The Expedition for The Survey of The Rivers Euphrates and Tigris, Carried on by Order of The British Government, in The Years 1835, 1836, and 1837; Preceded by Geographical and Historical Notices of The Regions situated between The Rivers Nile and Indus. TWO VOLUMES – ALL PUBLISHED.

Chesney, Françis Rawdon.

Book ID: 4480


4to. xxvii, [2], 799 pp., lithographed folding frontispiece, 42 plates, appendix, index / xvi, 778 pp., frontispiece lithograph, 19 plates, tables including 2 large folding charts, numerous woodcuts, half-titles, title, contemporary cloth, lightly faded and rubbed round edges, speckled outer edges, spine of volume one professionally repaired retaining its originality, gilt title on spine, small library stamps on front end paper & title pages, previous owner’s small stamp on each plate, volume 2 hinges slightly weak, scattered spotting, Lacking the slipcase of maps, Longman, Brown, Green & Longmans, first edition, 1850.

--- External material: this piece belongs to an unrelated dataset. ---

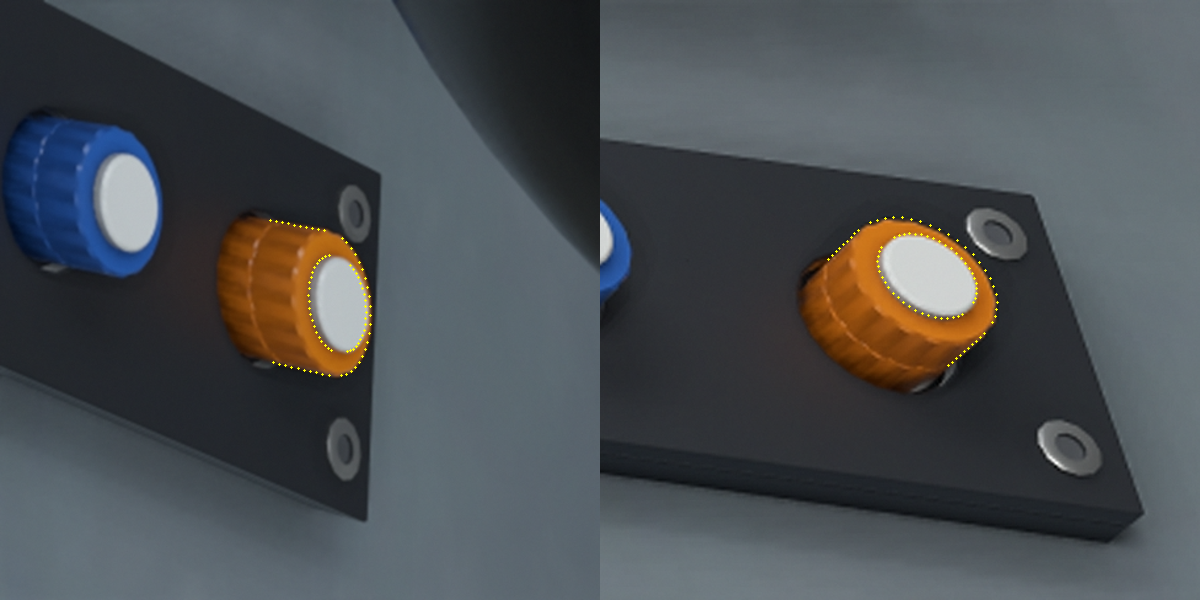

Francis Rawdon Chesney (1789-1872) was sent to China before he finished writing the history of this expedition and half the manuscript was lost. This also accounts for the odd numbering of the plates; 97 were intended for the full work of which only 49 were actually printed, not in numerical order. Chesney was the ‘founder of the overland route to India’ (Dictionary of National Biography.) In 1829 he set out for Constantinople intending to take part in the Russo-Turkish War; instead he made a tour of inspection in Lebanon, Syria and Egypt which had two results – the overland route to India and the Suez Canal ( de Lesseps was led to attempt the enterprise after reading Chesney’s report).
In 1831 Chesney carried out his preliminary survey of the Euphrates alone, floating down the river on a raft. A parliamentary committee recommended a full-scale expedition, and two steamships were assembled near Bir in 1835, near the property of John Barker. During the voyage the S. S. Tigris sank and after many difficulties the S. S. Euphrates finally reached Basra. Chesney’s history of the expedition includes minute surveys of history, geography, geology of the areas traversed, but does not provide a day-by-day account of the expedition. This is the concluding portion of Chesney’s account, which was originally lost in China.
References: Blackmer 337; Atabey 234; Marlowe, `Perfidious Albion’ pp 216-18; Searight, pp 121-4; Hilmy I, 133.